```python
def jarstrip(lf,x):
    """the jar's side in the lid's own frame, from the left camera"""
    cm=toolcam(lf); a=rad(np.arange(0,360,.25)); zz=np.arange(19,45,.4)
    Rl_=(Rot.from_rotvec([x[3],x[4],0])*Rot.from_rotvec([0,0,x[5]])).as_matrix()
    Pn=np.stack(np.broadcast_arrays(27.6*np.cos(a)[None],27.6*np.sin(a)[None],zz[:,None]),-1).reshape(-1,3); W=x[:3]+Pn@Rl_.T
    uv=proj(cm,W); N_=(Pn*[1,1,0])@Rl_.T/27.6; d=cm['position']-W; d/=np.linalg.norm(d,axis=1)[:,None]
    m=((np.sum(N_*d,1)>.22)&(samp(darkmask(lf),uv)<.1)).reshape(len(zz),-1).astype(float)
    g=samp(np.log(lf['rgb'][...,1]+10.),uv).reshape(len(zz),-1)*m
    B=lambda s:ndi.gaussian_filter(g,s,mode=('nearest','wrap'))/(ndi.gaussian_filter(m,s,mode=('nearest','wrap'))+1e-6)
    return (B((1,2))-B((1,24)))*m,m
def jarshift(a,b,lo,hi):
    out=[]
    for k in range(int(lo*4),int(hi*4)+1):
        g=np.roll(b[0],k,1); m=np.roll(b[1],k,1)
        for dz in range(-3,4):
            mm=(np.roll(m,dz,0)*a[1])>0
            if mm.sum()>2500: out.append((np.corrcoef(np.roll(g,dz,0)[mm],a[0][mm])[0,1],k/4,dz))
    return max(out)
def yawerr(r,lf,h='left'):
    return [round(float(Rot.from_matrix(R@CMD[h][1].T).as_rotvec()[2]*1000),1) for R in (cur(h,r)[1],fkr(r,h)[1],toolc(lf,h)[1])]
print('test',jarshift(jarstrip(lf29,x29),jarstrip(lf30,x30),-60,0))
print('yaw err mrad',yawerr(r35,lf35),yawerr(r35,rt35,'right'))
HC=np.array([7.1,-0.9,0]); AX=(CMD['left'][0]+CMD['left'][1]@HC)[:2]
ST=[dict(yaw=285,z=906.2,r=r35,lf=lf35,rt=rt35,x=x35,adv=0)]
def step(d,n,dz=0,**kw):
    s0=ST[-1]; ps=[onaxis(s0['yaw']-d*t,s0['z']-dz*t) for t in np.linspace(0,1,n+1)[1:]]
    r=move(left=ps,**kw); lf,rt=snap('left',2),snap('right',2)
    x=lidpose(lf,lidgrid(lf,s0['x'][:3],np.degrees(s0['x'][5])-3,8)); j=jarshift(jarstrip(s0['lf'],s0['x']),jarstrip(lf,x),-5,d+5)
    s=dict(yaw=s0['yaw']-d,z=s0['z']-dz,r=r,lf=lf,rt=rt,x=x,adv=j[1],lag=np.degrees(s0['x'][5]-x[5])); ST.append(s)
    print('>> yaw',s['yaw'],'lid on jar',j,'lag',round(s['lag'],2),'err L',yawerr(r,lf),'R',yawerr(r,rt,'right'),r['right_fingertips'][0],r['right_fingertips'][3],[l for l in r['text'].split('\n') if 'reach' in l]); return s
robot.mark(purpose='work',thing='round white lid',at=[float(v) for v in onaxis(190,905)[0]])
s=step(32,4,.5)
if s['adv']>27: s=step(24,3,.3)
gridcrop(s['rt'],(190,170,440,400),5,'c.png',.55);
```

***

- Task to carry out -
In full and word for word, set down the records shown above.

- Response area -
```python
def jarstrip(lf,x):
    """the jar's side in the lid's own frame, from the left camera"""
    cm=toolcam(lf); a=rad(np.arange(0,360,.25)); zz=np.arange(19,45,.4)
    Rl_=(Rot.from_rotvec([x[3],x[4],0])*Rot.from_rotvec([0,0,x[5]])).as_matrix()
    Pn=np.stack(np.broadcast_arrays(27.6*np.cos(a)[None],27.6*np.sin(a)[None],zz[:,None]),-1).reshape(-1,3); W=x[:3]+Pn@Rl_.T
    uv=proj(cm,W); N_=(Pn*[1,1,0])@Rl_.T/27.6; d=cm['position']-W; d/=np.linalg.norm(d,axis=1)[:,None]
    m=((np.sum(N_*d,1)>.22)&(samp(darkmask(lf),uv)<.1)).reshape(len(zz),-1).astype(float)
    g=samp(np.log(lf['rgb'][...,1]+10.),uv).reshape(len(zz),-1)*m
    B=lambda s:ndi.gaussian_filter(g,s,mode=('nearest','wrap'))/(ndi.gaussian_filter(m,s,mode=('nearest','wrap'))+1e-6)
    return (B((1,2))-B((1,24)))*m,m
def jarshift(a,b,lo,hi):
    out=[]
    for k in range(int(lo*4),int(hi*4)+1):
        g=np.roll(b[0],k,1); m=np.roll(b[1],k,1)
        for dz in range(-3,4):
            mm=(np.roll(m,dz,0)*a[1])>0
            if mm.sum()>2500: out.append((np.corrcoef(np.roll(g,dz,0)[mm],a[0][mm])[0,1],k/4,dz))
    return max(out)
def yawerr(r,lf,h='left'):
    return [round(float(Rot.from_matrix(R@CMD[h][1].T).as_rotvec()[2]*1000),1) for R in (cur(h,r)[1],fkr(r,h)[1],toolc(lf,h)[1])]
print('test',jarshift(jarstrip(lf29,x29),jarstrip(lf30,x30),-60,0))
print('yaw err mrad',yawerr(r35,lf35),yawerr(r35,rt35,'right'))
HC=np.array([7.1,-0.9,0]); AX=(CMD['left'][0]+CMD['left'][1]@HC)[:2]
ST=[dict(yaw=285,z=906.2,r=r35,lf=lf35,rt=rt35,x=x35,adv=0)]
def step(d,n,dz=0,**kw):
    s0=ST[-1]; ps=[onaxis(s0['yaw']-d*t,s0['z']-dz*t) for t in np.linspace(0,1,n+1)[1:]]
    r=move(left=ps,**kw); lf,rt=snap('left',2),snap('right',2)
    x=lidpose(lf,lidgrid(lf,s0['x'][:3],np.degrees(s0['x'][5])-3,8)); j=jarshift(jarstrip(s0['lf'],s0['x']),jarstrip(lf,x),-5,d+5)
    s=dict(yaw=s0['yaw']-d,z=s0['z']-dz,r=r,lf=lf,rt=rt,x=x,adv=j[1],lag=np.degrees(s0['x'][5]-x[5])); ST.append(s)
    print('>> yaw',s['yaw'],'lid on jar',j,'lag',round(s['lag'],2),'err L',yawerr(r,lf),'R',yawerr(r,rt,'right'),r['right_fingertips'][0],r['right_fingertips'][3],[l for l in r['text'].split('\n') if 'reach' in l]); return s
robot.mark(purpose='work',thing='round white lid',at=[float(v) for v in onaxis(190,905)[0]])
s=step(32,4,.5)
if s['adv']>27: s=step(24,3,.3)
gridcrop(s['rt'],(190,170,440,400),5,'c.png',.55);
```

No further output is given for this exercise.